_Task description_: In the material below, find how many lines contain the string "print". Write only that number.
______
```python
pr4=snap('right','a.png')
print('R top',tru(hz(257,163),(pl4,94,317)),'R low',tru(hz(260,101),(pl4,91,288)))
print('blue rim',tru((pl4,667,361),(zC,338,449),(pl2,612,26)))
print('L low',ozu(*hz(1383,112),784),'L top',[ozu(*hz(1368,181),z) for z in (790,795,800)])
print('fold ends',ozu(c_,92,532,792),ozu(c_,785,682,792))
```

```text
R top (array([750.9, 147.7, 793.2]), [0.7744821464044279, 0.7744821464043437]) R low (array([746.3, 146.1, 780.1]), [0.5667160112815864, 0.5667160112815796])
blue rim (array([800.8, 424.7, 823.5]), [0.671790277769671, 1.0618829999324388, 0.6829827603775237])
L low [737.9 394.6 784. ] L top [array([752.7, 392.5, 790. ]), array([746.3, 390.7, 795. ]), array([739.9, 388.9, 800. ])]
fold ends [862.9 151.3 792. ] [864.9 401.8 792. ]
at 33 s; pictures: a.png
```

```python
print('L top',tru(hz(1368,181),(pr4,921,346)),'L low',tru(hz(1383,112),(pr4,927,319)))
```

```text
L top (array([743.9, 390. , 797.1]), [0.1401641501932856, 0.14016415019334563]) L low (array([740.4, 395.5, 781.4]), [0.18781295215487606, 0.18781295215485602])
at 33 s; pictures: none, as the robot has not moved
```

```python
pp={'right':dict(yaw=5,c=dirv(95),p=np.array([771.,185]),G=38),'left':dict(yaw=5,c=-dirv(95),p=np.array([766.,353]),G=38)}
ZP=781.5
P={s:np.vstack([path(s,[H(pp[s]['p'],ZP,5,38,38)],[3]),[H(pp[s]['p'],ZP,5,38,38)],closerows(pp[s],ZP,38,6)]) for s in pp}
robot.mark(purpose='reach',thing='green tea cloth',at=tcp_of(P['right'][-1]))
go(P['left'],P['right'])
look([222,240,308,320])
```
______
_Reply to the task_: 5